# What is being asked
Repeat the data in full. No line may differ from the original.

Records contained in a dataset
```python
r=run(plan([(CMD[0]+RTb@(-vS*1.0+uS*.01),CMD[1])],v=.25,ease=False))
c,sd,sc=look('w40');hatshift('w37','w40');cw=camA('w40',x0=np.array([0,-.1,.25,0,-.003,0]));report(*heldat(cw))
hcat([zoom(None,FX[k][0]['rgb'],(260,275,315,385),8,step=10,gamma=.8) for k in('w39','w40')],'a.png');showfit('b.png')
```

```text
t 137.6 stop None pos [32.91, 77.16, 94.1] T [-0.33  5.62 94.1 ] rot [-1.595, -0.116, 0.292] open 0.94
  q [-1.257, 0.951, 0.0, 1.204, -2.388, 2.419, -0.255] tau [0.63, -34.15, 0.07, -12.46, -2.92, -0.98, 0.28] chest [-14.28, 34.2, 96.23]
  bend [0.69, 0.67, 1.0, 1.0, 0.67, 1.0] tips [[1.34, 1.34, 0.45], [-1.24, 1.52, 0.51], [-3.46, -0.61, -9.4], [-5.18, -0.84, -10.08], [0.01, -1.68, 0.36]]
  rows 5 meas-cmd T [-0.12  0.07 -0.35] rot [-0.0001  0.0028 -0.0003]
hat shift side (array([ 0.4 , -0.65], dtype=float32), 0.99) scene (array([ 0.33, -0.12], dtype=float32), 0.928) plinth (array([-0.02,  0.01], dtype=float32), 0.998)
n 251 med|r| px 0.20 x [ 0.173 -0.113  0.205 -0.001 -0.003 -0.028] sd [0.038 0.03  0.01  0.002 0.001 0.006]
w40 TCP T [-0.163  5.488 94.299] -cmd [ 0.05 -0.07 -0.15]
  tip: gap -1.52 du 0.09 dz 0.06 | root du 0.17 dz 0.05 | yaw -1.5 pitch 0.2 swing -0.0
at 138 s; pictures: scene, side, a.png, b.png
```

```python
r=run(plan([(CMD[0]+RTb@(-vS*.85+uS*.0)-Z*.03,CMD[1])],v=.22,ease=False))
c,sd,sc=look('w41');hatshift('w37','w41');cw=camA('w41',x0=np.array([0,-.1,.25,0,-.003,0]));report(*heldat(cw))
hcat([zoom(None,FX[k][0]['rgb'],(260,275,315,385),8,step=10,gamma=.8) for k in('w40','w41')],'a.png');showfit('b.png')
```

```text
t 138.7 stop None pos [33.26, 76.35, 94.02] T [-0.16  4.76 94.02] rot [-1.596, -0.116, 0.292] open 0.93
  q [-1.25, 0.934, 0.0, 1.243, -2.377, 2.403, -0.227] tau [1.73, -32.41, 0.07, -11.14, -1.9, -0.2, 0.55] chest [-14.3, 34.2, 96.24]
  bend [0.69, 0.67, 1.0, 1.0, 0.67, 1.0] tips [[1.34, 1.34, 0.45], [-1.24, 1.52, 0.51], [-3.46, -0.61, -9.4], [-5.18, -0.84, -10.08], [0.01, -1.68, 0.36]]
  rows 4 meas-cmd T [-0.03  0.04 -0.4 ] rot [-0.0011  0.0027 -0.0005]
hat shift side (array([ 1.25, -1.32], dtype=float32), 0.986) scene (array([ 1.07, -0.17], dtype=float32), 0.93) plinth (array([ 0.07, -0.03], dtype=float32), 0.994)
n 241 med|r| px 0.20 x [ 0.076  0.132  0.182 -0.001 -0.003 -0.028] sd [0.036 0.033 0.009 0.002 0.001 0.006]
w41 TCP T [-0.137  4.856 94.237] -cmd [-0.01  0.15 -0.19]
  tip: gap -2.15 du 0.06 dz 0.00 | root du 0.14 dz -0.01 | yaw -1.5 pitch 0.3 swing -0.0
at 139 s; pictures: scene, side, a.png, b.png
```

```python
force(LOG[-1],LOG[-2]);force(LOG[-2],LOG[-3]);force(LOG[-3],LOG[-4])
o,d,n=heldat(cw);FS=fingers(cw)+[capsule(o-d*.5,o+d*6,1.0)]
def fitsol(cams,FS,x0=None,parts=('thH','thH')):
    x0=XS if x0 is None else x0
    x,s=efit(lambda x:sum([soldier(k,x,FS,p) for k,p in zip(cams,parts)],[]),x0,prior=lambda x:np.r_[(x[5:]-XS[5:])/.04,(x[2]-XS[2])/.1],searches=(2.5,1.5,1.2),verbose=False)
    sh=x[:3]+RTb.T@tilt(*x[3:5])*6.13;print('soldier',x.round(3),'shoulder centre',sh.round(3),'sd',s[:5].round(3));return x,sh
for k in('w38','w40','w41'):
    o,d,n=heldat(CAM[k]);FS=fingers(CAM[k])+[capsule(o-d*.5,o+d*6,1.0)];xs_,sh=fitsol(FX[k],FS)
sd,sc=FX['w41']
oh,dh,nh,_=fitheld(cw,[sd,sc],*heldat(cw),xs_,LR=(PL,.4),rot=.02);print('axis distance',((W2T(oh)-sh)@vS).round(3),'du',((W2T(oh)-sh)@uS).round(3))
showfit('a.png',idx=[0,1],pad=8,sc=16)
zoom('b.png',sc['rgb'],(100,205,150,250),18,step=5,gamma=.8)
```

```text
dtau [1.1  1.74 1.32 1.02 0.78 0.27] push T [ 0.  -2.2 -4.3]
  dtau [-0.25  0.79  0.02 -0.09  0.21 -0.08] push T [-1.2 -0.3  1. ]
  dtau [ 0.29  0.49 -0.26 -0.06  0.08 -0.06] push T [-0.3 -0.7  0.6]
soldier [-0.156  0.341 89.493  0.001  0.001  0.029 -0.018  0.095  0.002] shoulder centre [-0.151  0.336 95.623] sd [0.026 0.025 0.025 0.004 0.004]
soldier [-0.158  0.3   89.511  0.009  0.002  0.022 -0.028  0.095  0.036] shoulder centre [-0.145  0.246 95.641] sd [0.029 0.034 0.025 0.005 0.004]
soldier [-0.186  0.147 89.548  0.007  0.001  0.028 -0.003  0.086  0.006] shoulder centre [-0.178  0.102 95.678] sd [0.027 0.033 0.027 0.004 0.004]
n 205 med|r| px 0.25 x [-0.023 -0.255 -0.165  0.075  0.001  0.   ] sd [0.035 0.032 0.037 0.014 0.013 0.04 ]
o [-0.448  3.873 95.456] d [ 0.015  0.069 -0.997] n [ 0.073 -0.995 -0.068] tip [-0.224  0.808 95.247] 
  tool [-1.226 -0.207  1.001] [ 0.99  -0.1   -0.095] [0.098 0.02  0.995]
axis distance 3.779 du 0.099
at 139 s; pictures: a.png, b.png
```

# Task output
```python
r=run(plan([(CMD[0]+RTb@(-vS*1.0+uS*.01),CMD[1])],v=.25,ease=False))
c,sd,sc=look('w40');hatshift('w37','w40');cw=camA('w40',x0=np.array([0,-.1,.25,0,-.003,0]));report(*heldat(cw))
hcat([zoom(None,FX[k][0]['rgb'],(260,275,315,385),8,step=10,gamma=.8) for k in('w39','w40')],'a.png');showfit('b.png')
```

```text
t 137.6 stop None pos [32.91, 77.16, 94.1] T [-0.33  5.62 94.1 ] rot [-1.595, -0.116, 0.292] open 0.94
  q [-1.257, 0.951, 0.0, 1.204, -2.388, 2.419, -0.255] tau [0.63, -34.15, 0.07, -12.46, -2.92, -0.98, 0.28] chest [-14.28, 34.2, 96.23]
  bend [0.69, 0.67, 1.0, 1.0, 0.67, 1.0] tips [[1.34, 1.34, 0.45], [-1.24, 1.52, 0.51], [-3.46, -0.61, -9.4], [-5.18, -0.84, -10.08], [0.01, -1.68, 0.36]]
  rows 5 meas-cmd T [-0.12  0.07 -0.35] rot [-0.0001  0.0028 -0.0003]
hat shift side (array([ 0.4 , -0.65], dtype=float32), 0.99) scene (array([ 0.33, -0.12], dtype=float32), 0.928) plinth (array([-0.02,  0.01], dtype=float32), 0.998)
n 251 med|r| px 0.20 x [ 0.173 -0.113  0.205 -0.001 -0.003 -0.028] sd [0.038 0.03  0.01  0.002 0.001 0.006]
w40 TCP T [-0.163  5.488 94.299] -cmd [ 0.05 -0.07 -0.15]
  tip: gap -1.52 du 0.09 dz 0.06 | root du 0.17 dz 0.05 | yaw -1.5 pitch 0.2 swing -0.0
at 138 s; pictures: scene, side, a.png, b.png
```

```python
r=run(plan([(CMD[0]+RTb@(-vS*.85+uS*.0)-Z*.03,CMD[1])],v=.22,ease=False))
c,sd,sc=look('w41');hatshift('w37','w41');cw=camA('w41',x0=np.array([0,-.1,.25,0,-.003,0]));report(*heldat(cw))
hcat([zoom(None,FX[k][0]['rgb'],(260,275,315,385),8,step=10,gamma=.8) for k in('w40','w41')],'a.png');showfit('b.png')
```

```text
t 138.7 stop None pos [33.26, 76.35, 94.02] T [-0.16  4.76 94.02] rot [-1.596, -0.116, 0.292] open 0.93
  q [-1.25, 0.934, 0.0, 1.243, -2.377, 2.403, -0.227] tau [1.73, -32.41, 0.07, -11.14, -1.9, -0.2, 0.55] chest [-14.3, 34.2, 96.24]
  bend [0.69, 0.67, 1.0, 1.0, 0.67, 1.0] tips [[1.34, 1.34, 0.45], [-1.24, 1.52, 0.51], [-3.46, -0.61, -9.4], [-5.18, -0.84, -10.08], [0.01, -1.68, 0.36]]
  rows 4 meas-cmd T [-0.03  0.04 -0.4 ] rot [-0.0011  0.0027 -0.0005]
hat shift side (array([ 1.25, -1.32], dtype=float32), 0.986) scene (array([ 1.07, -0.17], dtype=float32), 0.93) plinth (array([ 0.07, -0.03], dtype=float32), 0.994)
n 241 med|r| px 0.20 x [ 0.076  0.132  0.182 -0.001 -0.003 -0.028] sd [0.036 0.033 0.009 0.002 0.001 0.006]
w41 TCP T [-0.137  4.856 94.237] -cmd [-0.01  0.15 -0.19]
  tip: gap -2.15 du 0.06 dz 0.00 | root du 0.14 dz -0.01 | yaw -1.5 pitch 0.3 swing -0.0
at 139 s; pictures: scene, side, a.png, b.png
```

```python
force(LOG[-1],LOG[-2]);force(LOG[-2],LOG[-3]);force(LOG[-3],LOG[-4])
o,d,n=heldat(cw);FS=fingers(cw)+[capsule(o-d*.5,o+d*6,1.0)]
def fitsol(cams,FS,x0=None,parts=('thH','thH')):
    x0=XS if x0 is None else x0
    x,s=efit(lambda x:sum([soldier(k,x,FS,p) for k,p in zip(cams,parts)],[]),x0,prior=lambda x:np.r_[(x[5:]-XS[5:])/.04,(x[2]-XS[2])/.1],searches=(2.5,1.5,1.2),verbose=False)
    sh=x[:3]+RTb.T@tilt(*x[3:5])*6.13;print('soldier',x.round(3),'shoulder centre',sh.round(3),'sd',s[:5].round(3));return x,sh
for k in('w38','w40','w41'):
    o,d,n=heldat(CAM[k]);FS=fingers(CAM[k])+[capsule(o-d*.5,o+d*6,1.0)];xs_,sh=fitsol(FX[k],FS)
sd,sc=FX['w41']
oh,dh,nh,_=fitheld(cw,[sd,sc],*heldat(cw),xs_,LR=(PL,.4),rot=.02);print('axis distance',((W2T(oh)-sh)@vS).round(3),'du',((W2T(oh)-sh)@uS).round(3))
showfit('a.png',idx=[0,1],pad=8,sc=16)
zoom('b.png',sc['rgb'],(100,205,150,250),18,step=5,gamma=.8)
```

```text
dtau [1.1  1.74 1.32 1.02 0.78 0.27] push T [ 0.  -2.2 -4.3]
  dtau [-0.25  0.79  0.02 -0.09  0.21 -0.08] push T [-1.2 -0.3  1. ]
  dtau [ 0.29  0.49 -0.26 -0.06  0.08 -0.06] push T [-0.3 -0.7  0.6]
soldier [-0.156  0.341 89.493  0.001  0.001  0.029 -0.018  0.095  0.002] shoulder centre [-0.151  0.336 95.623] sd [0.026 0.025 0.025 0.004 0.004]
soldier [-0.158  0.3   89.511  0.009  0.002  0.022 -0.028  0.095  0.036] shoulder centre [-0.145  0.246 95.641] sd [0.029 0.034 0.025 0.005 0.004]
soldier [-0.186  0.147 89.548  0.007  0.001  0.028 -0.003  0.086  0.006] shoulder centre [-0.178  0.102 95.678] sd [0.027 0.033 0.027 0.004 0.004]
n 205 med|r| px 0.25 x [-0.023 -0.255 -0.165  0.075  0.001  0.   ] sd [0.035 0.032 0.037 0.014 0.013 0.04 ]
o [-0.448  3.873 95.456] d [ 0.015  0.069 -0.997] n [ 0.073 -0.995 -0.068] tip [-0.224  0.808 95.247] 
  tool [-1.226 -0.207  1.001] [ 0.99  -0.1   -0.095] [0.098 0.02  0.995]
axis distance 3.779 du 0.099
at 139 s; pictures: a.png, b.png
```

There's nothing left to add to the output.